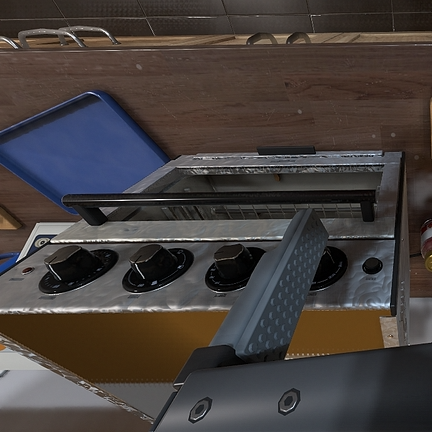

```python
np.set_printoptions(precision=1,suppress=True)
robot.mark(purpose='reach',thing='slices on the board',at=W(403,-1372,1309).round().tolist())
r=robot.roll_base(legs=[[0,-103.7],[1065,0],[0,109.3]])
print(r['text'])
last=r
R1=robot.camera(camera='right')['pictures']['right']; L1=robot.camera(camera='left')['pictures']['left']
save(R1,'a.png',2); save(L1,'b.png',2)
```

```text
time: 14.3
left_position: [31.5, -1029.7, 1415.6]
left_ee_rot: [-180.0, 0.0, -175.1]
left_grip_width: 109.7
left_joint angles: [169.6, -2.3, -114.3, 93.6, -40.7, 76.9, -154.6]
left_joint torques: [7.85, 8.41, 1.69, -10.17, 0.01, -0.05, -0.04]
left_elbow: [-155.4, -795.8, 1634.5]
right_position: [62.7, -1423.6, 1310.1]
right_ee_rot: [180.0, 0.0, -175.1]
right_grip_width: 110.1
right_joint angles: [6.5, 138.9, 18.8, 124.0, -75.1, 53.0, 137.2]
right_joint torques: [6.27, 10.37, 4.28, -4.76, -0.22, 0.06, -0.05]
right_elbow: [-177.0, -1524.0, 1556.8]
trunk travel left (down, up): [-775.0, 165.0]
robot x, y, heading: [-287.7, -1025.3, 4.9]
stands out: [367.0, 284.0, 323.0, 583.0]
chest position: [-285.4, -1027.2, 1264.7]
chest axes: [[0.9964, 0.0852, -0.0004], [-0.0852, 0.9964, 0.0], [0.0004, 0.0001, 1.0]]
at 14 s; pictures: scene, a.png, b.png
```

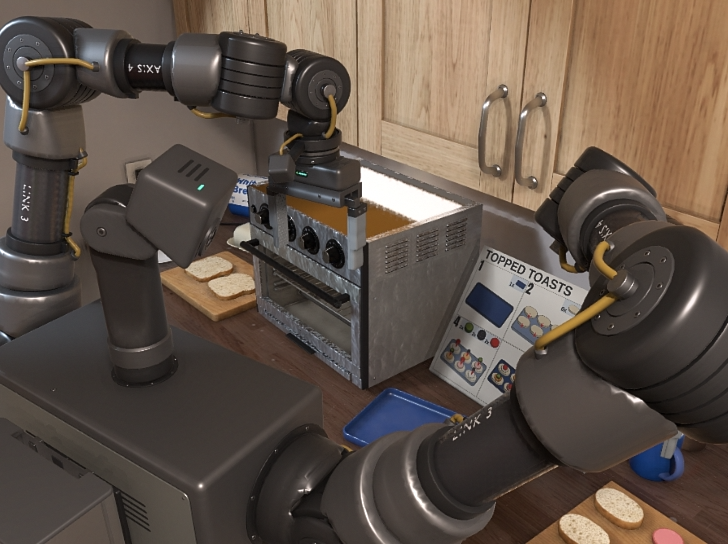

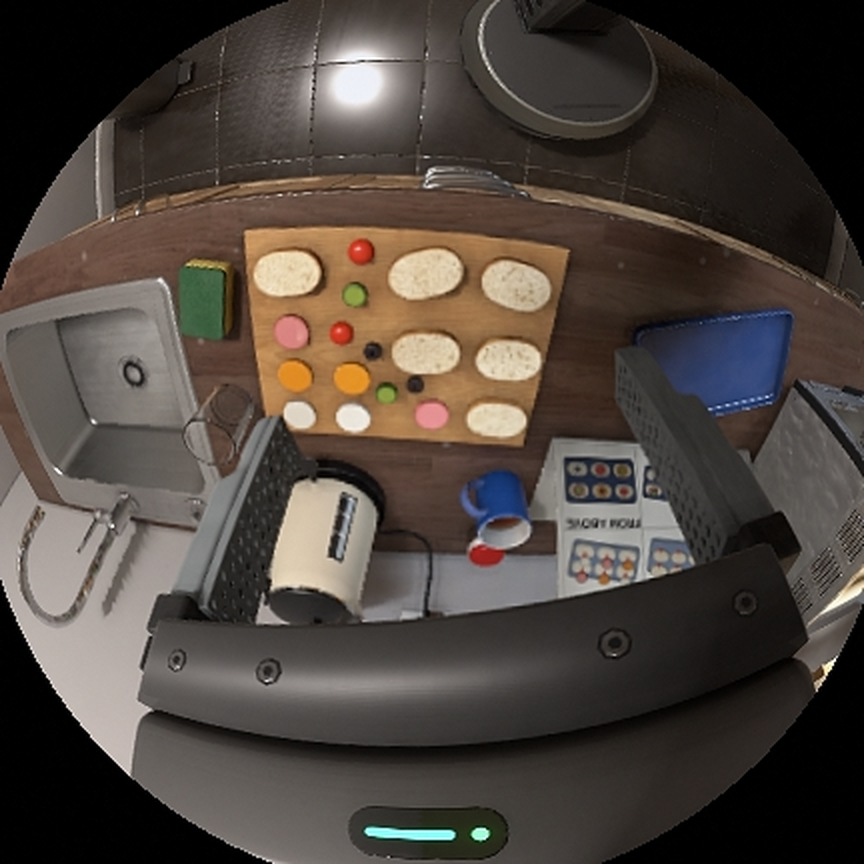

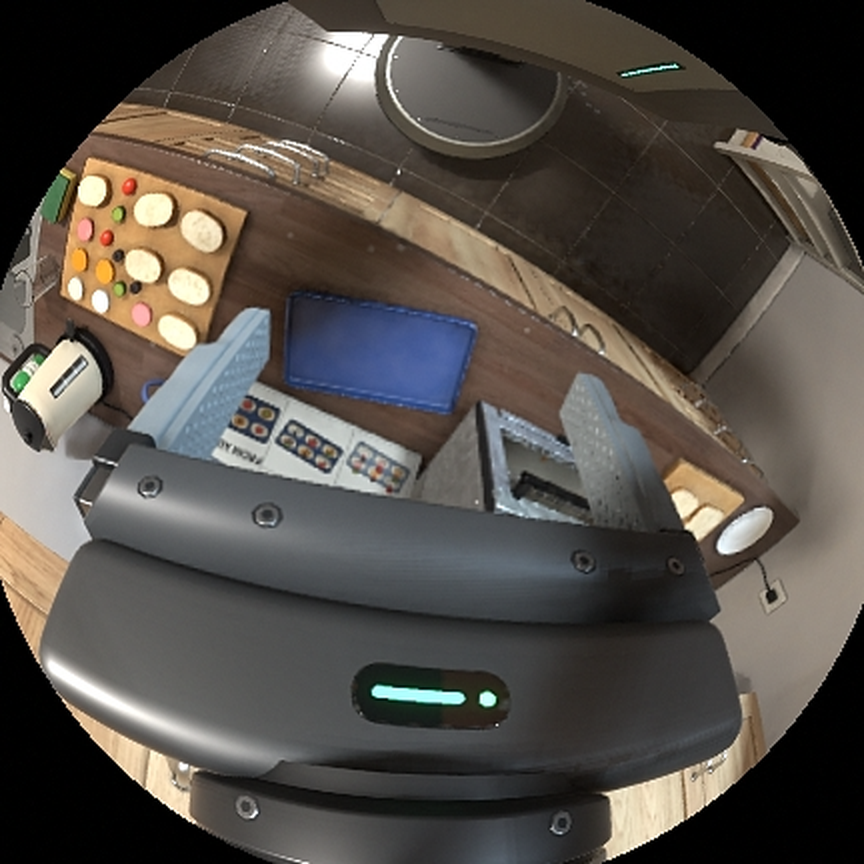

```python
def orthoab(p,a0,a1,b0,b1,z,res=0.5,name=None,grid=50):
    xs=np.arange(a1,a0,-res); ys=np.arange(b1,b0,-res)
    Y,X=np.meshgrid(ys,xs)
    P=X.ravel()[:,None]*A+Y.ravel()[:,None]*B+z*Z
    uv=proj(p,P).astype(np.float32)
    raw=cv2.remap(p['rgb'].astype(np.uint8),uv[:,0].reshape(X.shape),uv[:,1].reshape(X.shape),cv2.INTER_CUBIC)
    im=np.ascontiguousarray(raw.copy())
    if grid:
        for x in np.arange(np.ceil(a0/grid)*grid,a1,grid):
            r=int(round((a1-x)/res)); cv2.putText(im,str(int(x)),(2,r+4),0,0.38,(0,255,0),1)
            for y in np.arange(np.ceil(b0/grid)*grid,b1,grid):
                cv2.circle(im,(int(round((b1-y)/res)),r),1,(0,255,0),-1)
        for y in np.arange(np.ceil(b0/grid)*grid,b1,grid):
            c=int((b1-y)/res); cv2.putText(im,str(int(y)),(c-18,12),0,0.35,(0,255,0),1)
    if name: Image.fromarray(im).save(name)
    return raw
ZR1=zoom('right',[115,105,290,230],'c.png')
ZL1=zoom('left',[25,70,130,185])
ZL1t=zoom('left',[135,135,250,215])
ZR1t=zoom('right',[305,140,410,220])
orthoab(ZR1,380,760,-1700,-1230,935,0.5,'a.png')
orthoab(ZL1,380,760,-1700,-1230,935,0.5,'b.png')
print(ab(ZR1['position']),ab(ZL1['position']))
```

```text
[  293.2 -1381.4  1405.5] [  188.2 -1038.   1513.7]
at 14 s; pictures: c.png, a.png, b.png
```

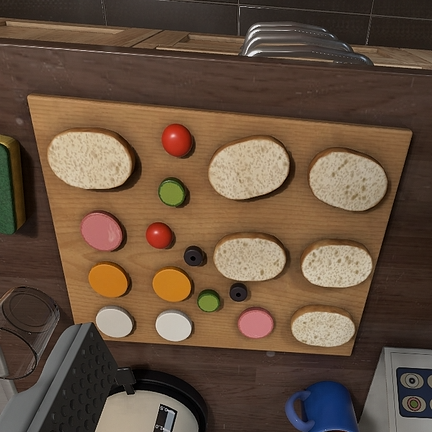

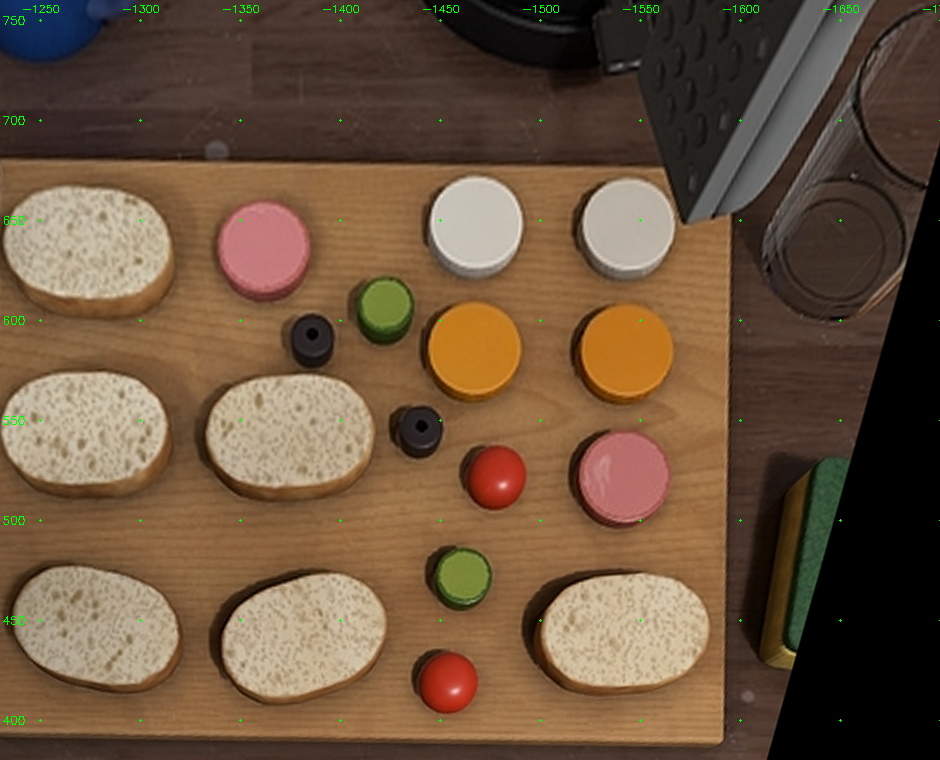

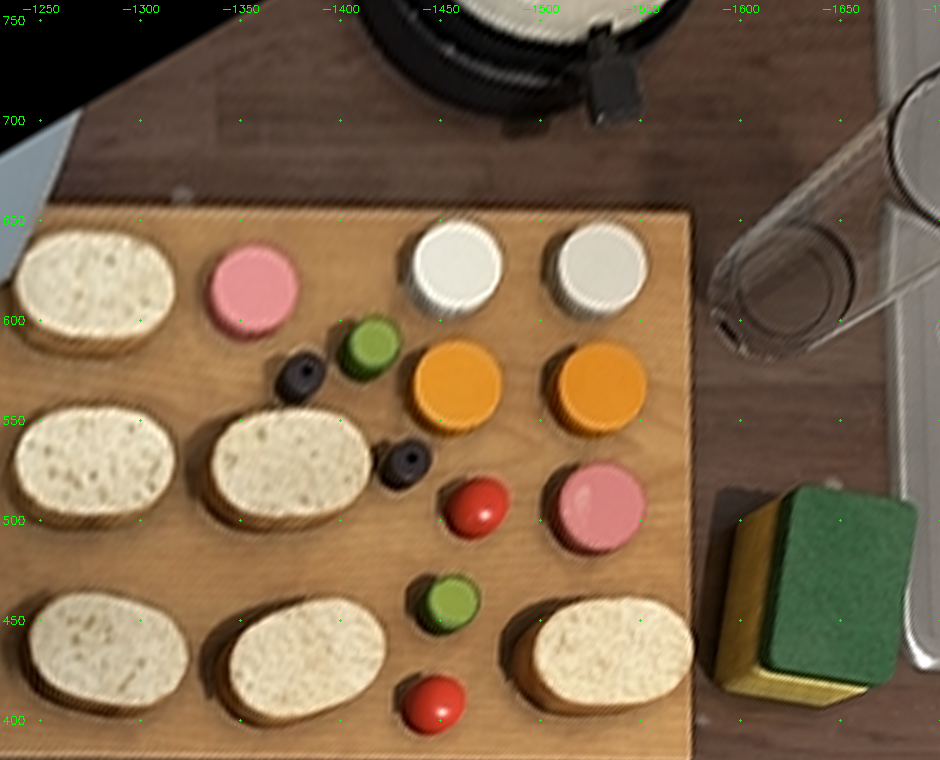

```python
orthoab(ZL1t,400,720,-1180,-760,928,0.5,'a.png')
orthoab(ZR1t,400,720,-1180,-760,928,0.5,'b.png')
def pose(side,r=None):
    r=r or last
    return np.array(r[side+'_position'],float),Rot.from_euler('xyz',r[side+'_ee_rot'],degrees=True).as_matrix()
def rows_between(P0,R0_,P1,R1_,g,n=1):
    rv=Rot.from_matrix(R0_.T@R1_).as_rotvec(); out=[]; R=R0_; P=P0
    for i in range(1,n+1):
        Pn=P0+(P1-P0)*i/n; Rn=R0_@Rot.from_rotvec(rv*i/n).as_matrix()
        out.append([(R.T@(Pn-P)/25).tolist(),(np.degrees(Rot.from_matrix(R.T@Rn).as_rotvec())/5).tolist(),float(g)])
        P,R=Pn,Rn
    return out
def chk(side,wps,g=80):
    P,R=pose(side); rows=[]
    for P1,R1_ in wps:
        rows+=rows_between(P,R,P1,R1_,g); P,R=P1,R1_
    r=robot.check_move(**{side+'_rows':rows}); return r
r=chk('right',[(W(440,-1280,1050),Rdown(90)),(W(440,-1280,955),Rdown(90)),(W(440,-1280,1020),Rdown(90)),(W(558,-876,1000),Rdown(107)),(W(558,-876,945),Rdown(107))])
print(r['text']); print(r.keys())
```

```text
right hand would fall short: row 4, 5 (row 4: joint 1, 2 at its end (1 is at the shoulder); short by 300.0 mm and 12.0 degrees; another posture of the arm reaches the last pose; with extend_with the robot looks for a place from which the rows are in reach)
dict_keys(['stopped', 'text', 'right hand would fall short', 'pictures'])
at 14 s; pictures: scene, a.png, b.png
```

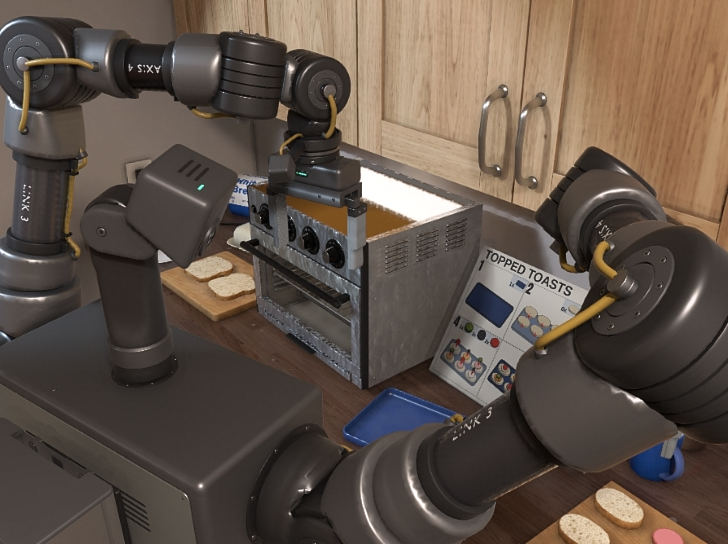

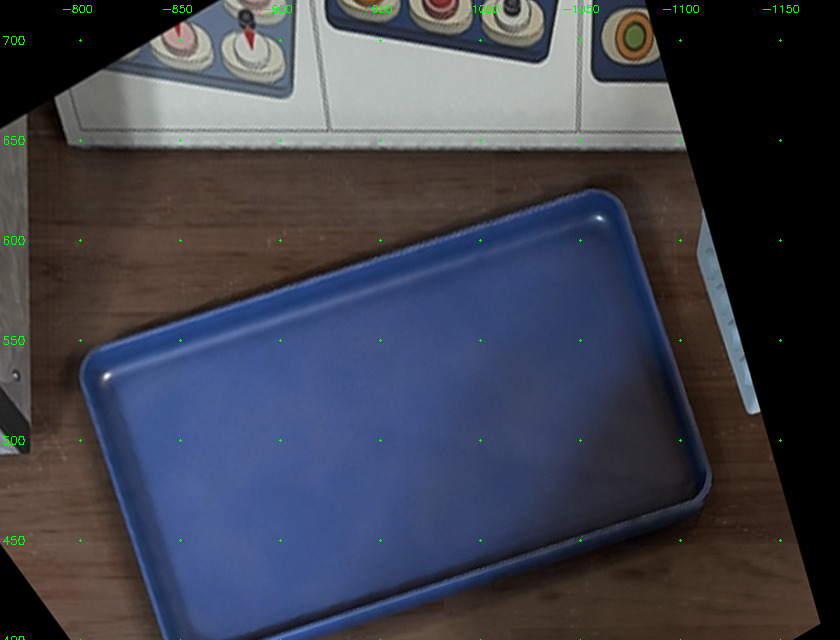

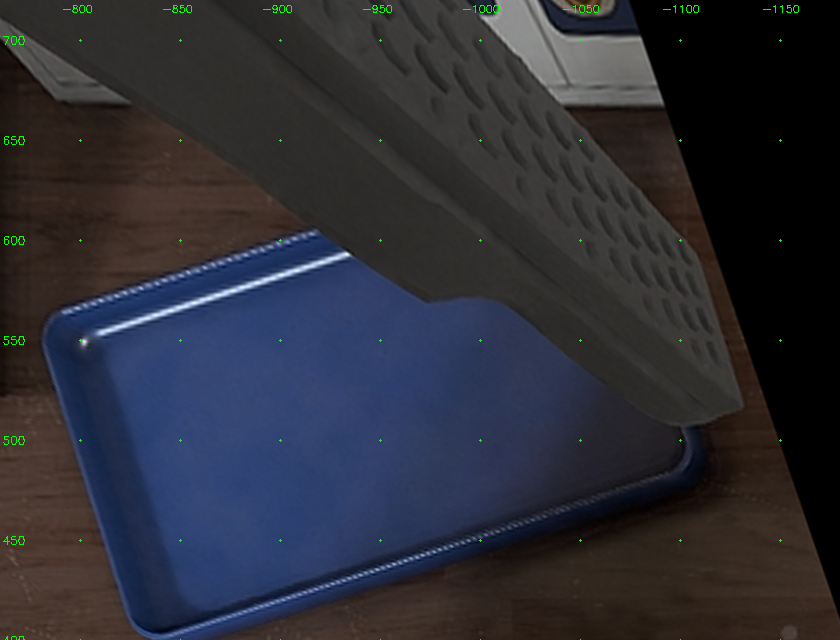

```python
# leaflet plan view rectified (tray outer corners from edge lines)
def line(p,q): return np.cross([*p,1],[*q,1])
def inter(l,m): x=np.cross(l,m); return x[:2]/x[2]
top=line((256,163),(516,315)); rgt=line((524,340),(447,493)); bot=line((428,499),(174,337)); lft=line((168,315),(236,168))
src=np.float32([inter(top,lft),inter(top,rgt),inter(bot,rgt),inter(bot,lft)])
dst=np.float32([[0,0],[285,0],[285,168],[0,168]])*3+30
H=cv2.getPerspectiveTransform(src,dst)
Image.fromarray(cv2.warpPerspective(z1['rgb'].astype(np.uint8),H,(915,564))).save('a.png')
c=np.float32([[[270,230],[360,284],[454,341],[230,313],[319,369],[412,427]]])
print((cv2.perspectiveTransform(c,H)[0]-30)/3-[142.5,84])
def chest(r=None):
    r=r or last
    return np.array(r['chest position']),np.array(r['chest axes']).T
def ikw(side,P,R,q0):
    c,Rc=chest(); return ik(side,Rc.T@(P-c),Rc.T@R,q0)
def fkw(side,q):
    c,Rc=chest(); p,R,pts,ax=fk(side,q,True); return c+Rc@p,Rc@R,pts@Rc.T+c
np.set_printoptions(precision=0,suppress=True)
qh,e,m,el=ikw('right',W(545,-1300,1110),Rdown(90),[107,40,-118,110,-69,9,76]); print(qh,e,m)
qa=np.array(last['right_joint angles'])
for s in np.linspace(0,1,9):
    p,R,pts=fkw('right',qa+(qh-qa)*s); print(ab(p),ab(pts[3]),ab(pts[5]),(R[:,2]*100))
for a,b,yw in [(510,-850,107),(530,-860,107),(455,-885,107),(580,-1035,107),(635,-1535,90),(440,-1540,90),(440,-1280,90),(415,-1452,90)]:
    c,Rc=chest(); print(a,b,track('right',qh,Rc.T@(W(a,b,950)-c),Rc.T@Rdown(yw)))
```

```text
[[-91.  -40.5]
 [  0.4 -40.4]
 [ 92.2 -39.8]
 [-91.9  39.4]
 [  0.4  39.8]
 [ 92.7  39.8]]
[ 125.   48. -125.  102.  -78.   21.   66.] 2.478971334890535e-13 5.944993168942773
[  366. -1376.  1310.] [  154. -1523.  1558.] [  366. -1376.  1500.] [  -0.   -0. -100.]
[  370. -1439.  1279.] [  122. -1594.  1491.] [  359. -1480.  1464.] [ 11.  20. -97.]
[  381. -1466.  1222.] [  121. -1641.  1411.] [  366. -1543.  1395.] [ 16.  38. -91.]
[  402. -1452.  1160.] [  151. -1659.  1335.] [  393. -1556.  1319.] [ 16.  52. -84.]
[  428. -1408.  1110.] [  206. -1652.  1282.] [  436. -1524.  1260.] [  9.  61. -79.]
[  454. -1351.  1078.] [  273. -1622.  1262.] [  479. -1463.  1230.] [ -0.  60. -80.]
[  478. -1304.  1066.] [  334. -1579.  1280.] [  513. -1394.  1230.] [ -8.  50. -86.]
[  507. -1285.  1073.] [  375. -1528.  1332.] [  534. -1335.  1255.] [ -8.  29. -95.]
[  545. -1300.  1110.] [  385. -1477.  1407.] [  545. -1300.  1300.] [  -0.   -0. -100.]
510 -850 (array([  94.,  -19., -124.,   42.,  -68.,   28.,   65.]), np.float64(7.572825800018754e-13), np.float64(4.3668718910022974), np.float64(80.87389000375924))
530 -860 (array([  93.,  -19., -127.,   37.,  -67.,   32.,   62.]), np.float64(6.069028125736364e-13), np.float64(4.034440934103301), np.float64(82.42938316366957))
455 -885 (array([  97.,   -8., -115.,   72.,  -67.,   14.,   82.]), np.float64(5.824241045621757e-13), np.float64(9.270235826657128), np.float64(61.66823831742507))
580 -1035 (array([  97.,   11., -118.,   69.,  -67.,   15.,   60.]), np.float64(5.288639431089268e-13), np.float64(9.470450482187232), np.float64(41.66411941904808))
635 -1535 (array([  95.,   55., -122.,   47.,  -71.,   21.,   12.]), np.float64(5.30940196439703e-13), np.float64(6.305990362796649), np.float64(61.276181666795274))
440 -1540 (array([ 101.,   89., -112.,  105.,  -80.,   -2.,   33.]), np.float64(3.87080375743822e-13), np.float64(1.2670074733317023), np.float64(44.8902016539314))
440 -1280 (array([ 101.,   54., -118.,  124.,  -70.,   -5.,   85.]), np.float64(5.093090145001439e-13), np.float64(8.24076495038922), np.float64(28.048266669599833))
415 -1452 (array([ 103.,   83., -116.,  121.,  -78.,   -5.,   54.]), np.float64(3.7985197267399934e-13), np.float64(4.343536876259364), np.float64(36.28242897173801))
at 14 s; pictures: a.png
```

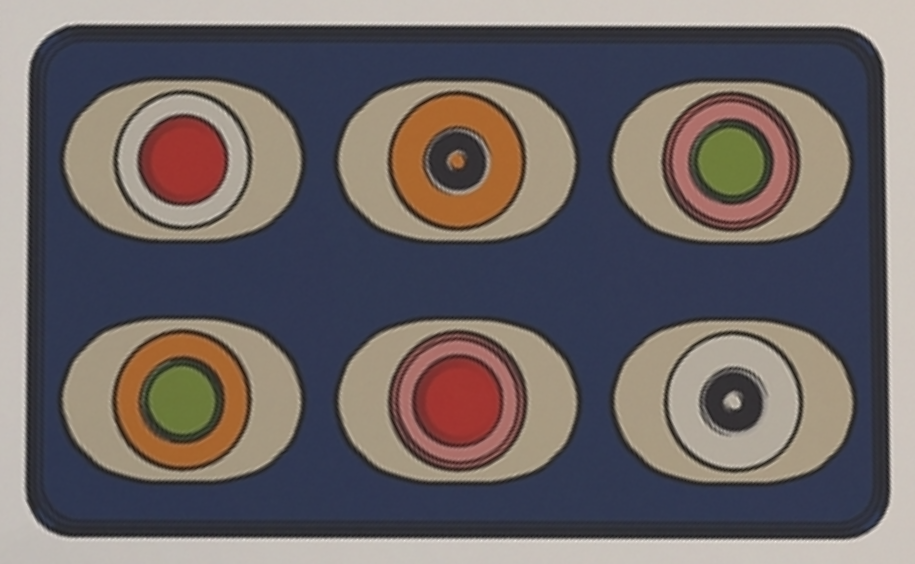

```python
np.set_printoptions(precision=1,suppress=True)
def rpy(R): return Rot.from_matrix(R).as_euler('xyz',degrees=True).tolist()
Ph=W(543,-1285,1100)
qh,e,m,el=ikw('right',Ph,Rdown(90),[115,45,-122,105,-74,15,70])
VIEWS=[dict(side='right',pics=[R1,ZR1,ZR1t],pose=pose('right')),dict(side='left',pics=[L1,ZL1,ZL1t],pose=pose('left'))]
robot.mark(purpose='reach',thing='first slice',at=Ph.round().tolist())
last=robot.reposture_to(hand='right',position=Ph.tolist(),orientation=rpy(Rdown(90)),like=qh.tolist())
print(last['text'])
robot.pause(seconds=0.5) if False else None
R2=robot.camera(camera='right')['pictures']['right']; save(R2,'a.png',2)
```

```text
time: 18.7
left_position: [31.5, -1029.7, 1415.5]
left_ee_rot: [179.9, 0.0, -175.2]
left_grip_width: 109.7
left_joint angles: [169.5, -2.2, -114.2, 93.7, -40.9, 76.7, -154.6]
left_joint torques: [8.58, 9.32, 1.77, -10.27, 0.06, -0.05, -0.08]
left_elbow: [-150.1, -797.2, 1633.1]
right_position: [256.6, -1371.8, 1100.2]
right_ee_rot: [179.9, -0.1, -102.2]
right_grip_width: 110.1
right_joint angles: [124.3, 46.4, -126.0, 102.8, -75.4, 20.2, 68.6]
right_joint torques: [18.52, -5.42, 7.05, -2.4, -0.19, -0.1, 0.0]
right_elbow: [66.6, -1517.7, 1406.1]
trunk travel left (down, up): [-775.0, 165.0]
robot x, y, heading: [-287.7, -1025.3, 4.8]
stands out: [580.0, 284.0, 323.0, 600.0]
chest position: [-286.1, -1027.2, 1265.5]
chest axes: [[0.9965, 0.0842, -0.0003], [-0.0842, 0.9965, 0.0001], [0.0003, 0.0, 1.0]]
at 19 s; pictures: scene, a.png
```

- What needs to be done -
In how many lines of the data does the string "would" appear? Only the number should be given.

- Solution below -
2